9 out of 10 eCommerce businesses go out of business in the first few months post-launch. While this statistic can be attributed to a number of factors, there’s one element that keeps popping up – poor financial strategy. Being in good financial health helps businesses stay afloat in the risky business that is eCommerce. 

For eCommerce sellers, maintaining robust financial health is particularly important. The dynamic nature of the eCommerce industry, marked by fluctuating market trends and consumer behaviors, demands a strong financial foundation. Good financial health enables eCommerce businesses to manage cash flow efficiently, invest in growth opportunities, and weather unexpected financial storms. By focusing on financial health, eCommerce sellers can achieve sustainable growth, enhance their operational efficiency, and ensure long-term success in a competitive market.

How do you measure business financial health?

According to Investopedia, the best way to measure financial health is by examining several financial metrics in combination, including liquidity, solvency, profitability, and operating efficiency.
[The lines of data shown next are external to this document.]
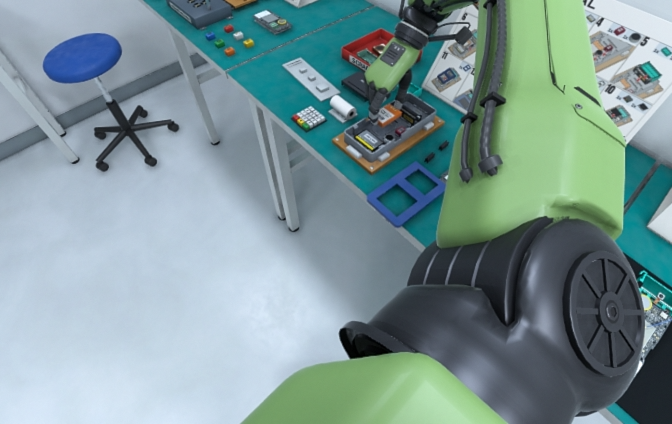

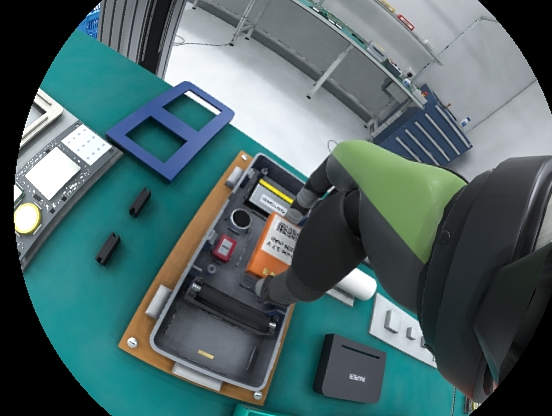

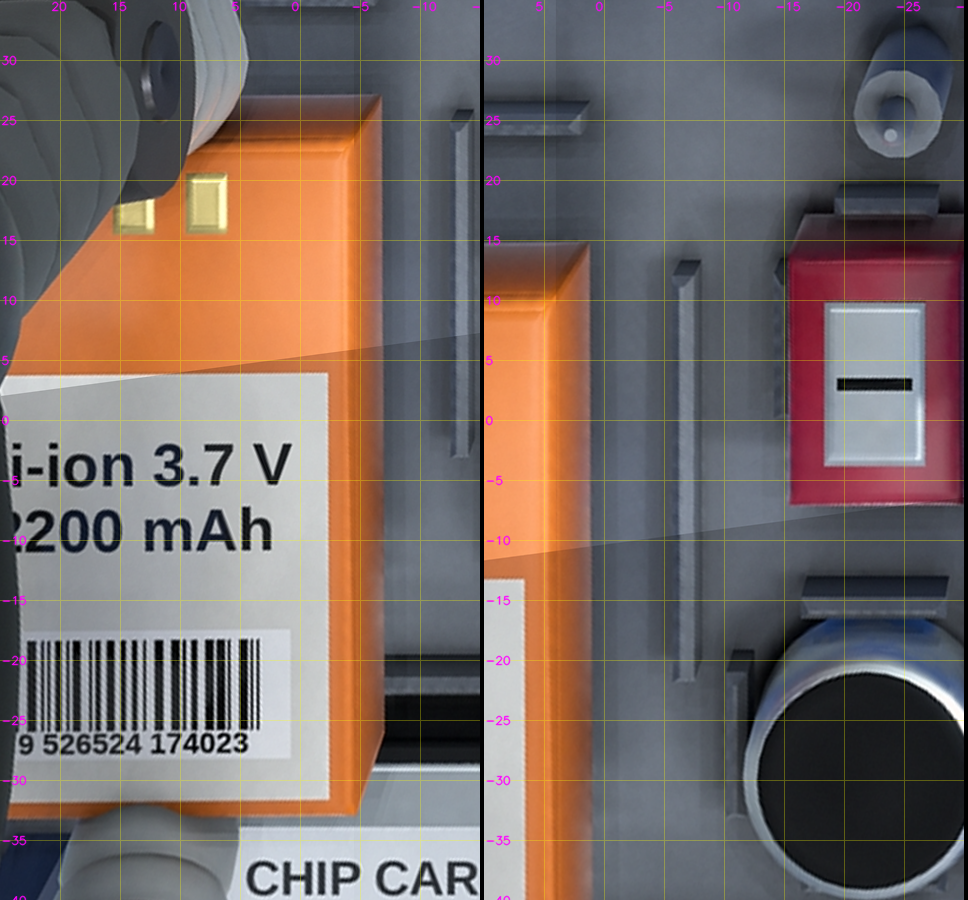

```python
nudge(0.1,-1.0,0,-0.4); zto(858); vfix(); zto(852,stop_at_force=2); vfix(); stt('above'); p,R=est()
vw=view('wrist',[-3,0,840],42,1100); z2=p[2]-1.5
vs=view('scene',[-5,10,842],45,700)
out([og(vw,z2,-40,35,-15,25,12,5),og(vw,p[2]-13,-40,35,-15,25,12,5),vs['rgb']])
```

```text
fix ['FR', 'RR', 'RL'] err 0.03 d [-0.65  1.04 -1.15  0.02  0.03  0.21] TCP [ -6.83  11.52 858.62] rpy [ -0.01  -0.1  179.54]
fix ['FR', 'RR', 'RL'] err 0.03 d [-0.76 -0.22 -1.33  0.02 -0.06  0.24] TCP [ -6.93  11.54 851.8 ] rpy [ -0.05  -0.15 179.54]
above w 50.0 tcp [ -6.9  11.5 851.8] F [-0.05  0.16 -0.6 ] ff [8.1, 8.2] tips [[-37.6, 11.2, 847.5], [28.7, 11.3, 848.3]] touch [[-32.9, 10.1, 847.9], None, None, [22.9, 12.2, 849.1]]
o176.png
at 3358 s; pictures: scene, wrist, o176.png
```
Among these, the level of profitability, particularly net margin, is perhaps the most significant indicator of a company’s overall health and long-term viability. This comprehensive approach ensures a holistic view of a company’s stability and sustainability.

Financial health definitions

Financial health refers to the state of one’s personal financial situation, encompassing the ability to manage day-to-day finances, absorb financial shocks, meet financial goals, and have the financial freedom to make choices that enhance one’s quality of life. It includes having control over your financial activities, such as budgeting, saving, and investing, to ensure both present and future financial security.

This definition synthesizes the common elements found in various sources, which emphasize financial control, the ability to handle unexpected expenses, progress toward financial goals, and the freedom to make financial decisions without stress​. 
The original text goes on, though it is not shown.